この一年、昼に起きることが常習化していて、このまま社会に出て大丈夫なのだろうか。いや、そもそも就職活動失敗して、次年度の就活スタートダッシュが始まる中、就職先がまだ見つかっていない私は、社会に出ること自体できるのだろうか。という憂いを感じながら、今日も今日とて小説の企画書なり、原稿なりを書かなければならなかったので、家の近くにあるミスタードーナツに向かおうと着替えて家の一階に降りた。自分の部屋にいるとうっかりゲームをしてしまうためである。あるいは、日すがら同じ部屋にいるから気分転換の意味合いもある。
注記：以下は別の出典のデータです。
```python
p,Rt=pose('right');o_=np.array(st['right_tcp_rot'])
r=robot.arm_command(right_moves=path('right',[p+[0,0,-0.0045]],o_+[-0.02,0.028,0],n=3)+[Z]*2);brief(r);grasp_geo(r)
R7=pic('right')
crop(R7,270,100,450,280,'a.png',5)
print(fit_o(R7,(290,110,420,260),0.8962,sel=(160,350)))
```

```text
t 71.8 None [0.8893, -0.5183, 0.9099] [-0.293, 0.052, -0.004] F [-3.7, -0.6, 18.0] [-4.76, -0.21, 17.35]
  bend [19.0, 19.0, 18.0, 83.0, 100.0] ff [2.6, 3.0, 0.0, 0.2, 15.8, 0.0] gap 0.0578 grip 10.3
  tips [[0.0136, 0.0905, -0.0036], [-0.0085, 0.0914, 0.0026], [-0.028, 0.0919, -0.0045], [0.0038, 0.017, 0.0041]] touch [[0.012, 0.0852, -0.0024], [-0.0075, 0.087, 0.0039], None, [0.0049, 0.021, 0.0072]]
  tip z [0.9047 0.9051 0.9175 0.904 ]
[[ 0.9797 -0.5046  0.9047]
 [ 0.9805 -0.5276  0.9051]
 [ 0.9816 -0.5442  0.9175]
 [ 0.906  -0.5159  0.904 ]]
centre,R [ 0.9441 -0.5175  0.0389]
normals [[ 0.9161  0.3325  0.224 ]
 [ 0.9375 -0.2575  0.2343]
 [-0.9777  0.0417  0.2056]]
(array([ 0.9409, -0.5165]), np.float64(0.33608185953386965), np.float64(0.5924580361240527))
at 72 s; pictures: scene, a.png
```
ともかく、私は階段を降りて居間に出た。弟がパソコンでYouTubeを見ながらなにかを食べていた。昼食でインスタント麺でも食べているのだろうかと思った私は、弟になにを食べているのかと尋ねた。
「チャーハン」
弟はさらりと答えた。なんだ、母が昼食を用意していてくれたのか。と思い、母がいつも寝転んでいるテレビの前に視線をうつした。母の姿はなかった。今日は仕事にでているようだった。
じゃあそれは冷凍チャーハンなのか?
私は弟に尋ねた。弟は答えた。
「自分でつくったに決まってるじゃん」
つくった。
弟が、自分でチャーハンを?
眠気が一気に吹き飛んだ。目をぱちぱちと瞬かせてから、弟のパソコンの横に焼かれたハムがあることに気がついた。私の視線に気がついた弟は「ああ」と声をあげる。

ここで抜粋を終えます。